Department of Psychiatry, Massachusetts General Hospital and Harvard Medical School, Boston, Massachusetts.
Corresponding Author: Chirag M. Vyas, MBBS, MPH, Massachusetts General Hospital, One Bowdoin Sq, 7th Floor, Boston, MA 02114 (
J Clin Psychiatry. 2023 Jun 26;84(4):22m14629. doi: 10.4088/JCP.22m14629.
To test vitamin D and omega-3 fatty acids (omega-3s) for late-life depression prevention under the National Academy of Medicine framework for indicated (targeting subthreshold depression) and selective (targeting presence of high-risk factors) prevention. The VITamin D and OmegA-3 TriaL (VITAL) is a 2 × 2 factorial trial of vitamin D (2,000 IU/d) and/or omega-3s (1 g/d) for cardiovascular and cancer prevention (enrollment: November 2011-March 2014; end date: December 31, 2017). In this targeted prevention study, we included 720 VITAL clinical sub-cohort participants who completed neurobehavioral assessments at baseline and 2 years (91.9% retention). High-risk factors were subthreshold or clinical anxiety, impaired activities of daily living, physical/functional limitation, medical comorbidity, cognitive impairment, caregiving burden, problem drinking, and low psychosocial support. Coprimary outcomes were incident major depressive disorder (MDD), adjudicated using (, Fourth Edition), and change in mood (Patient Health Questionnaire-9 [PHQ-9]). We used exact tests to determine treatment effects on MDD incidence and repeated-measures models to determine treatment effects on PHQ-9. A total of 11.1% had subthreshold depression, 60.8% had ≥ 1 high-risk factor, MDD incidence was 4.7% (5.1% among completers), and mean PHQ-9 score change was 0.02 points.

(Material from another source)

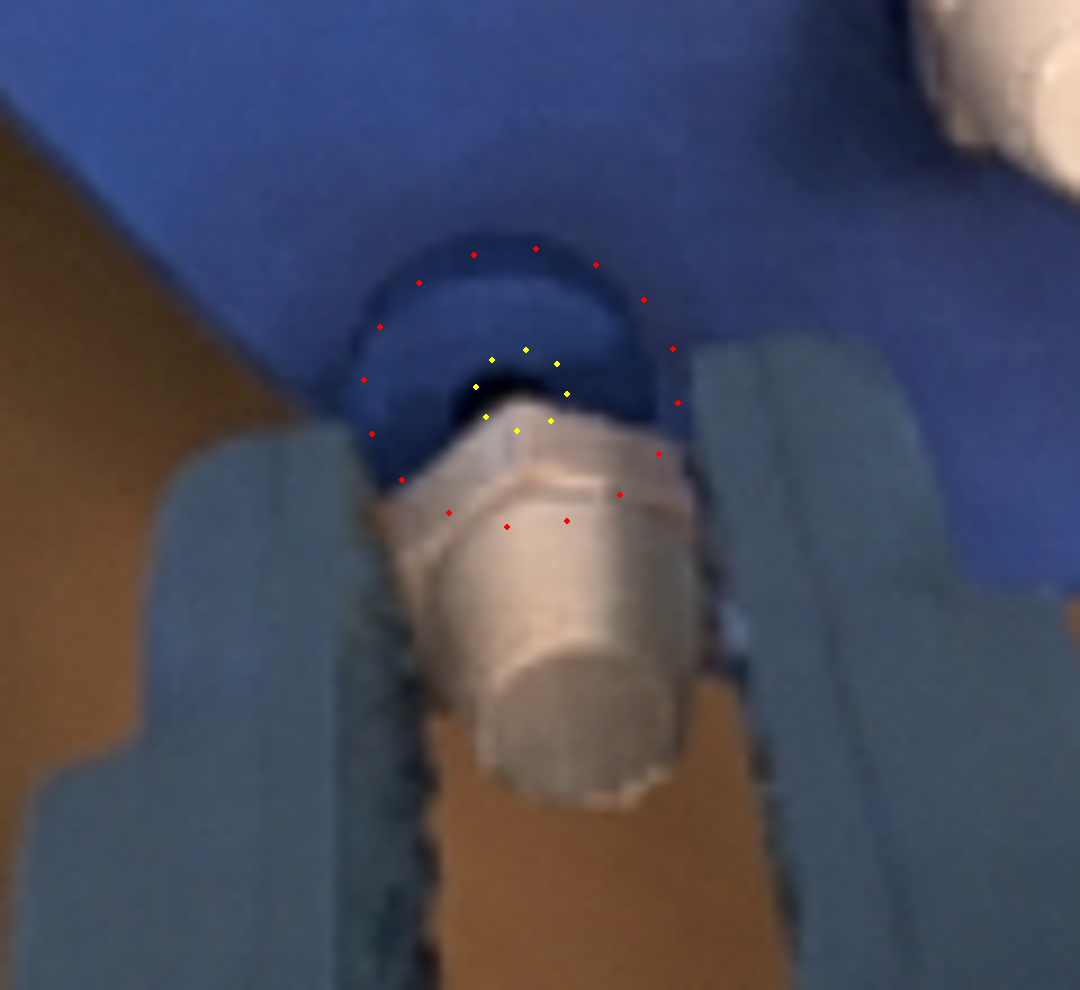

Among those with subthreshold depression, the MDD risk ratio (95% confidence interval) was 0.36 (0.06 to 1.28) for vitamin D and 0.85 (0.25 to 2.92) for omega-3s, compared to placebo; results were also null among those with ≥ 1 high-risk factor (vitamin D vs placebo: 0.63 [0.25 to 1.53]; omega-3s vs placebo: 1.08 [0.46 to 2.71]). There were no significant differences in PHQ-9 score change comparing either supplement with placebo. Neither vitamin D nor omega-3s showed benefits for indicated and selective prevention of late-life depression; statistical power was limited. ClinicalTrials.gov identifier: NCT01696435.

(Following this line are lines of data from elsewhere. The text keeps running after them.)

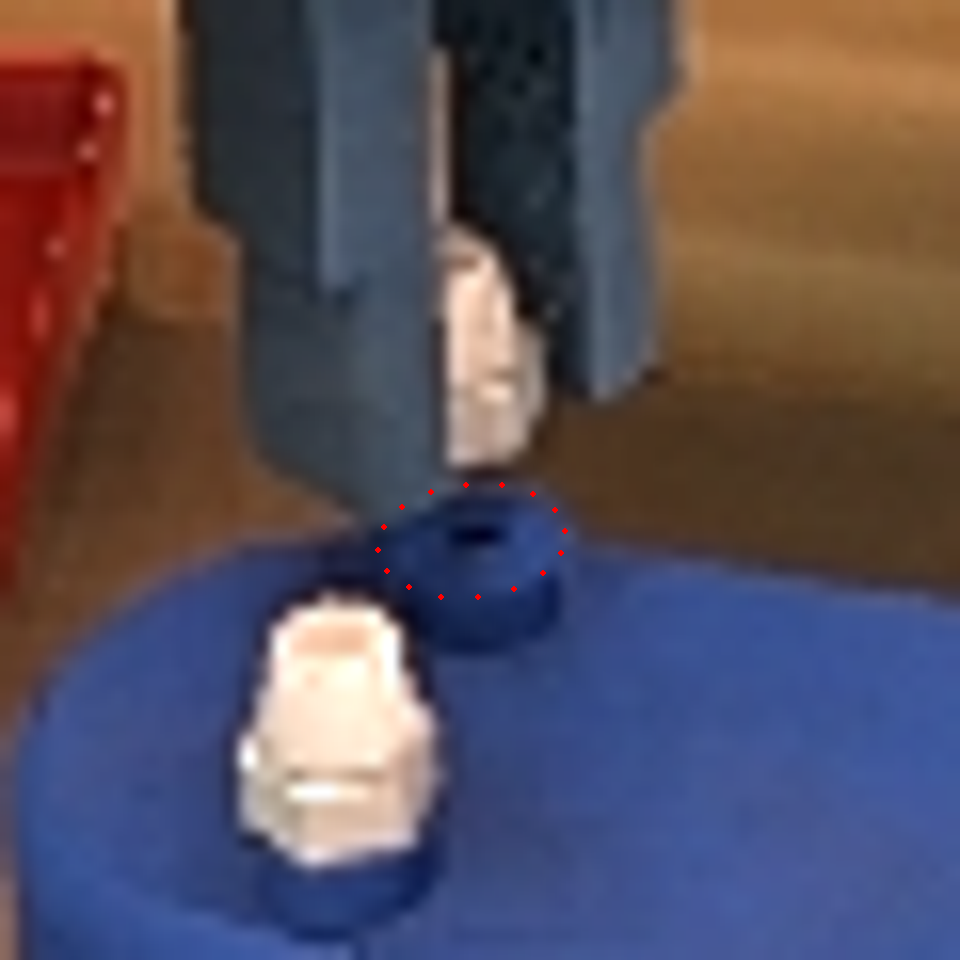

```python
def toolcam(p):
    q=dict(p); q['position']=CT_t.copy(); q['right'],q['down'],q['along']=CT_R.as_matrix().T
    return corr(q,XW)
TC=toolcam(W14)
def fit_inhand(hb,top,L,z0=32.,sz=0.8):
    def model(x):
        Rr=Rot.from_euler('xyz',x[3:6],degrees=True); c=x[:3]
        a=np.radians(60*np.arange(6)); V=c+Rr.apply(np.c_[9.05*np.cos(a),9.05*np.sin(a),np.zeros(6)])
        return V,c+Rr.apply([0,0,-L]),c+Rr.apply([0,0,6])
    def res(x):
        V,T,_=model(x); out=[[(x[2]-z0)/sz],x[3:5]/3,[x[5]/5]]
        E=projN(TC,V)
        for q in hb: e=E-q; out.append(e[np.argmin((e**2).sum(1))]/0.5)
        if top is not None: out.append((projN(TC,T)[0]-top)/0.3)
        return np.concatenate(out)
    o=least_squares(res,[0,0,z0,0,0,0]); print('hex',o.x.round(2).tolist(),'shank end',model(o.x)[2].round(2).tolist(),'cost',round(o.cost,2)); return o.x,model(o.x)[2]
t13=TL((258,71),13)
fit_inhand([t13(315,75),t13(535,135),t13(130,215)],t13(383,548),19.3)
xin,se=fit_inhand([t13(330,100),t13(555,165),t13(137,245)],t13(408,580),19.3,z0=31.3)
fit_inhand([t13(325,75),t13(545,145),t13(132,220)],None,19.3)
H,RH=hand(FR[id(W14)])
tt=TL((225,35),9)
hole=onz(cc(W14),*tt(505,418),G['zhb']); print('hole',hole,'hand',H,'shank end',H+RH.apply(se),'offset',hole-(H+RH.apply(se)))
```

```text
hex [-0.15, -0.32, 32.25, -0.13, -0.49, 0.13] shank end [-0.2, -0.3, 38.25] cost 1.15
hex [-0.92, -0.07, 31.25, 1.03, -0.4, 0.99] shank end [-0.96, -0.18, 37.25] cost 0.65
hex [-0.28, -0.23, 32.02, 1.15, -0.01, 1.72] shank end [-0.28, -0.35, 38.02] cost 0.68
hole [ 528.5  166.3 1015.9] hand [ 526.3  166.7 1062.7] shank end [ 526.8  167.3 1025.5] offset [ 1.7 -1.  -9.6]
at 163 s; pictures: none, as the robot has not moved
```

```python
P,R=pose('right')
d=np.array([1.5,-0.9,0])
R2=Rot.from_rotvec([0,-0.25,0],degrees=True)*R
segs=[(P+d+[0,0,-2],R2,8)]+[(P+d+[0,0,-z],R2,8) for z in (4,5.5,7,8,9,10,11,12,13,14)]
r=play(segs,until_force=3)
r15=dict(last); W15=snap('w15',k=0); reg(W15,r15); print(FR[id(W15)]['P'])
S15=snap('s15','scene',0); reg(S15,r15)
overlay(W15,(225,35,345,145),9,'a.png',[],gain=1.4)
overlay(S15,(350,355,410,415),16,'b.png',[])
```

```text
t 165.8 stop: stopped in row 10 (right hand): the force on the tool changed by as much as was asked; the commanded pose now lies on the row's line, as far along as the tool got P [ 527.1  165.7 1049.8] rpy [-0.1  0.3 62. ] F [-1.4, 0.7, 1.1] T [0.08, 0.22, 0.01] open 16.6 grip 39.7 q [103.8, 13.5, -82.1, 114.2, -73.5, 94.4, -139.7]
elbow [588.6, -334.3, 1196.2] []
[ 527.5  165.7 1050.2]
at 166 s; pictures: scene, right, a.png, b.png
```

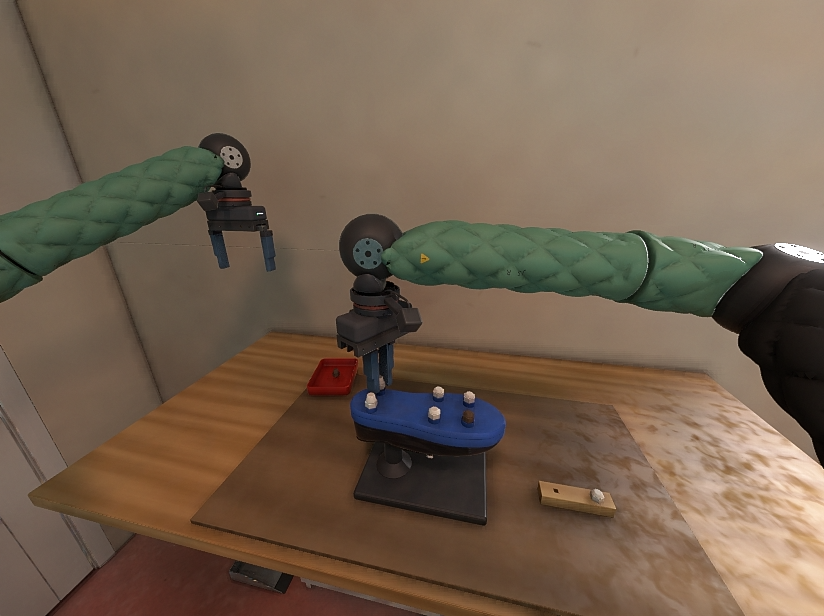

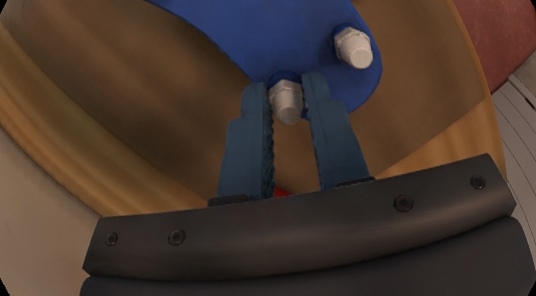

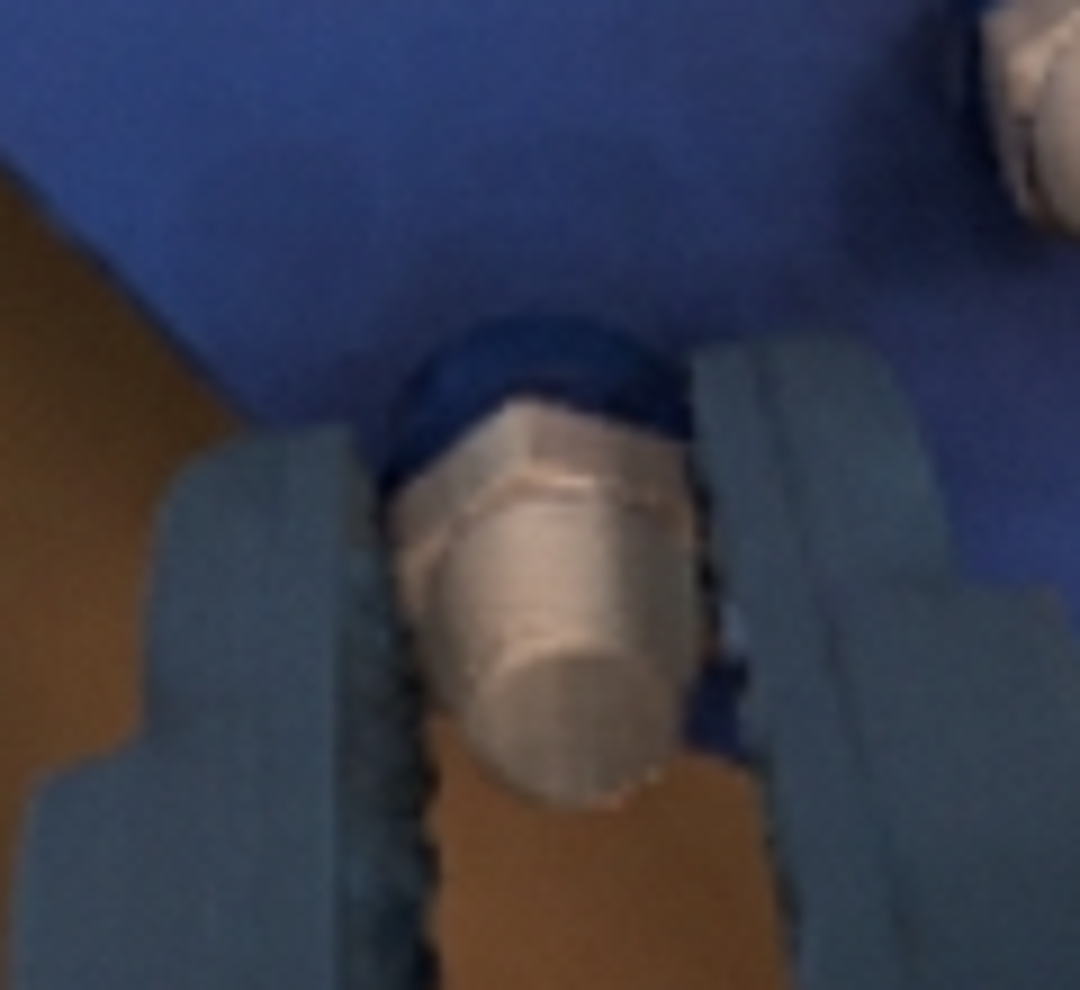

在国家医学科学院针对亚临床(针对阈下抑郁)和选择性(针对存在高危因素)预防的框架下,测试维生素 D 和欧米伽-3 脂肪酸(ω-3s)用于预防晚年抑郁症。VITamin D 和 OmegA-3 TriaL(VITAL)是一项针对心血管疾病和癌症预防的维生素 D(2000IU/d)和/或 ω-3s(1g/d)的 2×2 析因试验(入组时间:2011 年 11 月至 2014 年 3 月;截止日期:2017 年 12 月 31 日)。在这项针对性预防研究中,我们纳入了 720 名完成基线和 2 年神经行为评估的 VITAL 临床亚队列参与者(保留率为 91.9%)。高危因素包括阈下或临床焦虑、日常生活活动受损、身体/功能受限、合并症、认知障碍、照顾负担、饮酒问题和低社会心理支持。主要结局是新发重度抑郁症(MDD),采用《精神障碍诊断与统计手册》(第四版)进行判定,并评估心境变化(患者健康问卷-9[PHQ-9])。我们使用确切检验来确定治疗对 MDD 发病率的影响,以及重复测量模型来确定治疗对 PHQ-9 的影响。11.1%的参与者存在阈下抑郁,60.8%的参与者存在≥1 个高危因素,MDD 的发病率为 4.7%(完成者中的发病率为 5.1%),PHQ-9 评分的平均变化为 0.02 分。在存在阈下抑郁的患者中,维生素 D 的 MDD 风险比(95%置信区间)为 0.36(0.06 至 1.28),ω-3s 为 0.85(0.25 至 2.92),与安慰剂相比;对于存在≥1 个高危因素的患者,结果也为阴性(维生素 D 与安慰剂相比:0.63[0.25 至 1.53];ω-3s 与安慰剂相比:1.08[0.46 至 2.71])。与安慰剂相比,两种补充剂在 PHQ-9 评分变化方面均无显著差异。维生素 D 和 ω-3s 均未显示出对晚年抑郁症的有针对性和选择性预防的益处;统计效能有限。临床试验.gov 标识符:NCT01696435。